- Jaramai Location in Uttar Pradesh, India
- Coordinates: 27°22′59″N 79°02′41″E﻿ / ﻿27.38299°N 79.04478°E
- Country: India
- State: Uttar Pradesh
- District: Mainpuri
- Tehsil: Bhongaon

Area
- • Total: 2.535 km^{2} (0.979 sq mi)

Population (2011)
- • Total: 2,579
- • Density: 1,017/km^{2} (2,635/sq mi)
- Time zone: UTC+5:30 (IST)

= Jaramai, Sultanganj =

Village in Uttar Pradesh, India

Jaramai is a village in Sultanganj block of Mainpuri district, Uttar Pradesh. As of 2011, it has a population of 2,579, in 439 households.

== Demographics ==
As of 2011, Jaramai had a population of 2,579, in 439 households. This population was 54.7% male (1,412) and 45.3% female (1,167).

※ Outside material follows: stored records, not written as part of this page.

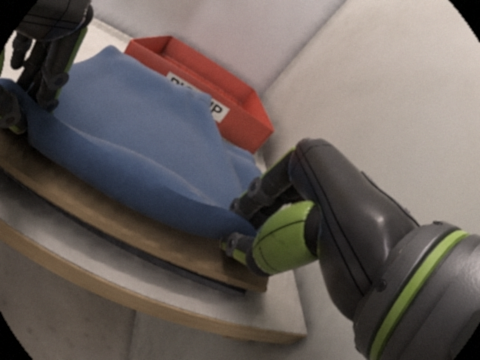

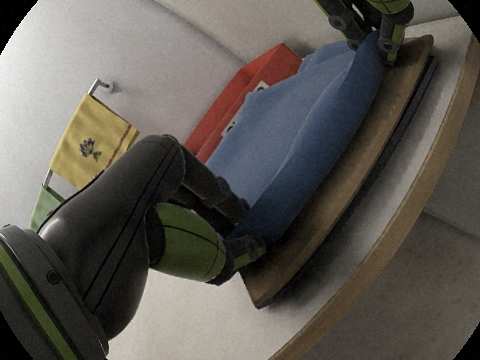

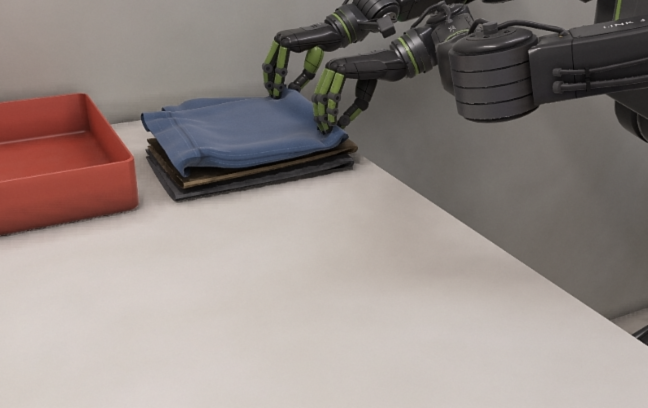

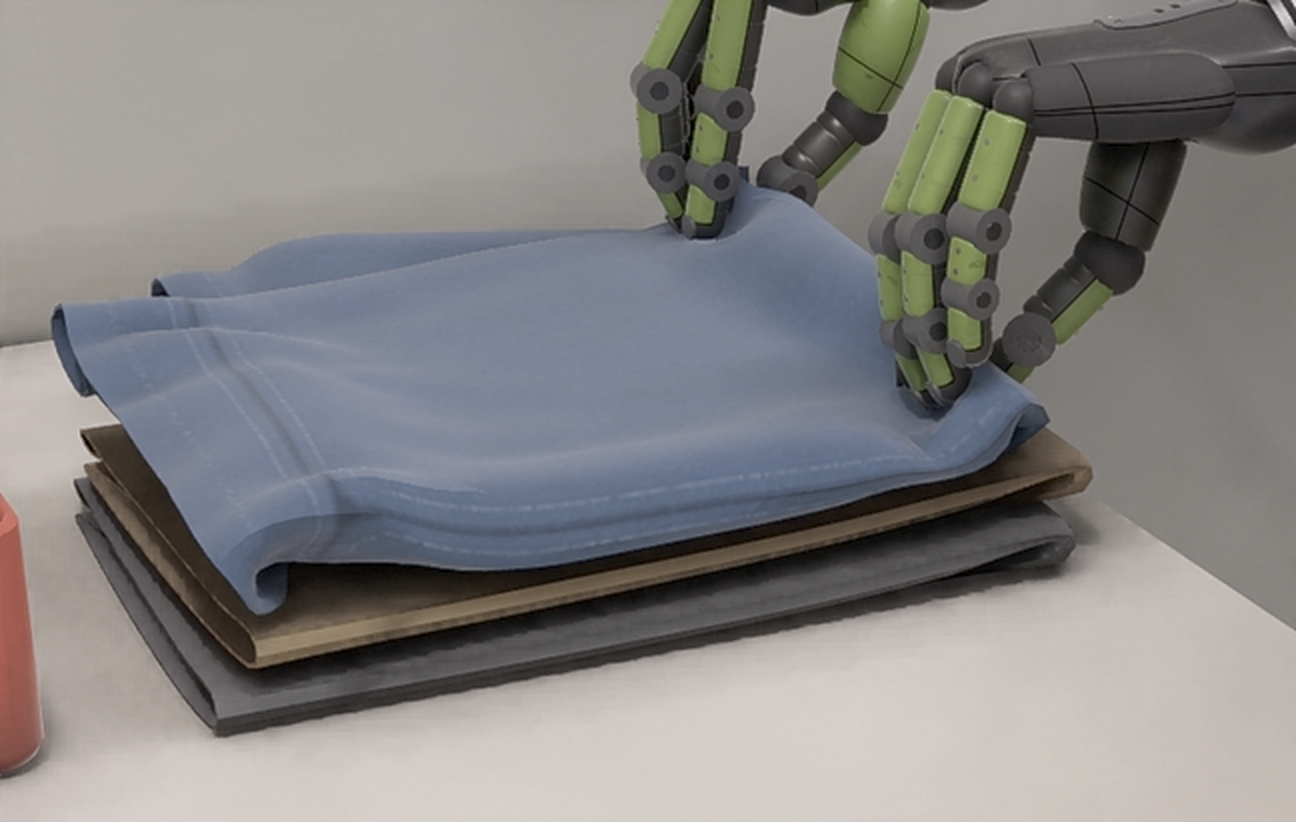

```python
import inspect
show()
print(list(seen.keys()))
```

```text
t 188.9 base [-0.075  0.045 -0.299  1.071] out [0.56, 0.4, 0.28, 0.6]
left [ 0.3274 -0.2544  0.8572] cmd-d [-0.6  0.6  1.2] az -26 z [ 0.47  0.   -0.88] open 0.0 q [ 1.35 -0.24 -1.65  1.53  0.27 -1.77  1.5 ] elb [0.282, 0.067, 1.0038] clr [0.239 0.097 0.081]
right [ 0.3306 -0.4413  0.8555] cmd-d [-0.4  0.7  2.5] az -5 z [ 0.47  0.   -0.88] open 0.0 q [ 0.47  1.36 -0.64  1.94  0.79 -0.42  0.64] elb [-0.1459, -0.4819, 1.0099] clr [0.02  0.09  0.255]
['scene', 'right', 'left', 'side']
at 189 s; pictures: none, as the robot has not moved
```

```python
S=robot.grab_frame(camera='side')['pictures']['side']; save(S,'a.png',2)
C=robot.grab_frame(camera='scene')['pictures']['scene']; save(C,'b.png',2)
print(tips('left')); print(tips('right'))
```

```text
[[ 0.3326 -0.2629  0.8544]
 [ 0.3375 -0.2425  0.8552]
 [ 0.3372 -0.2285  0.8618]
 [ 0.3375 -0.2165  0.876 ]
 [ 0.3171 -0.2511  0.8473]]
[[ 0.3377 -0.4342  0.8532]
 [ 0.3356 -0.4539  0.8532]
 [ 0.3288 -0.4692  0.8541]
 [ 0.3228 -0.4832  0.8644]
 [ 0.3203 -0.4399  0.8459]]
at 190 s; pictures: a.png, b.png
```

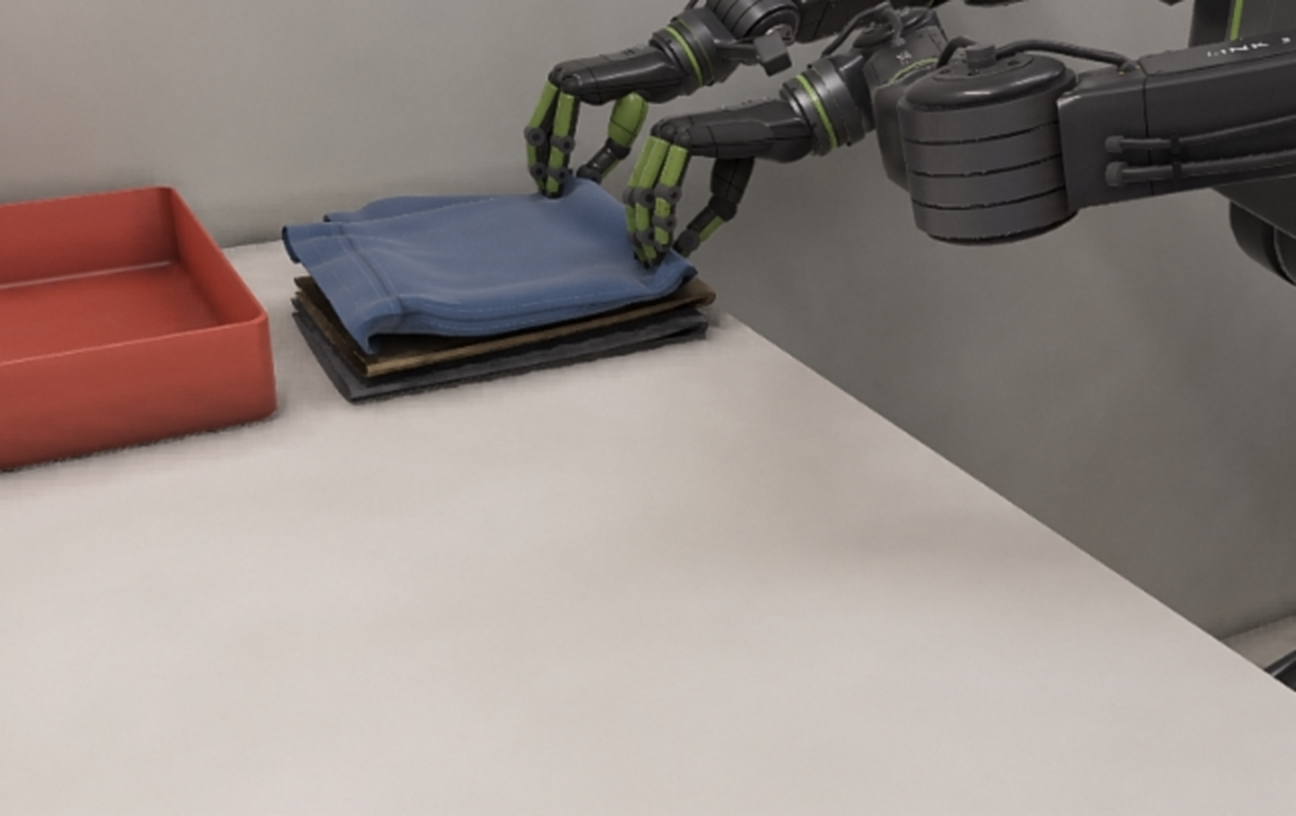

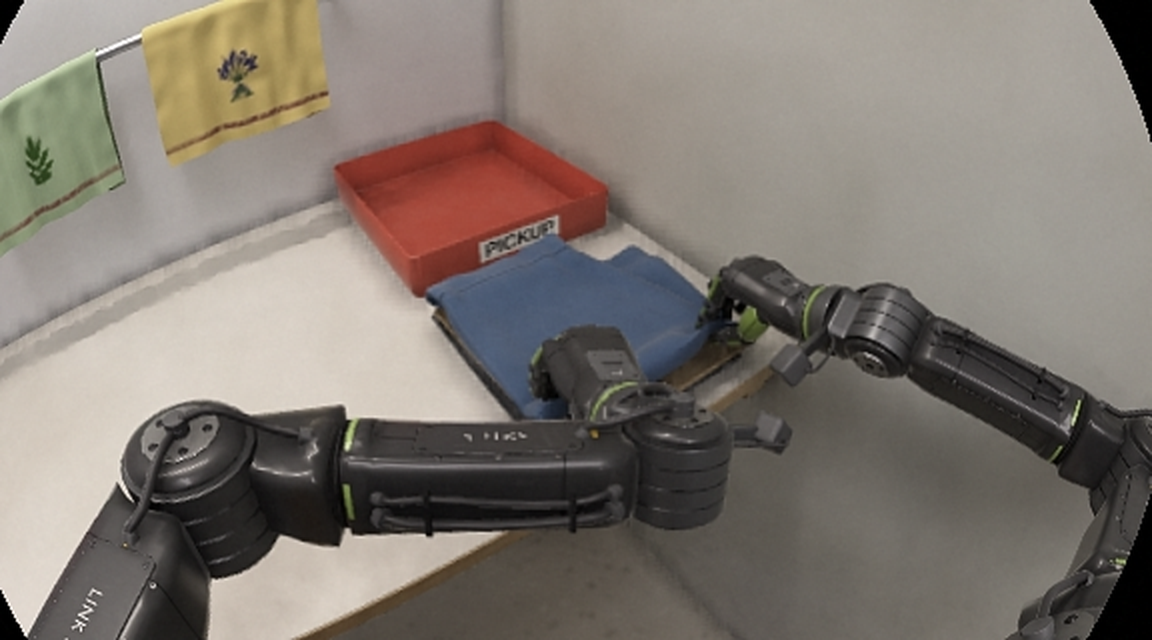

The 0-6 age group numbered 472 (254 male and 218 female), or 18.3% of the total population. 1,605 residents were members of Scheduled Castes, or 62.2% of the total.

The 1981 census recorded Jaramai as having a population of 1,379 people, in 267 households.

The 1961 census recorded Jaramai as comprising 4 hamlets, with a total population of 1,039 people (543 male and 496 female), in 187 households and 140 physical houses. The area of the village was given as 629 acres.

== Infrastructure ==
As of 2011, Jaramai had 1 primary school; it did not have any healthcare facilities. Drinking water was provided by hand pump; there were no public toilets. The village had a post office but no public library; there was at least some access to electricity for residential and agricultural purposes. Streets were made of kachcha materials.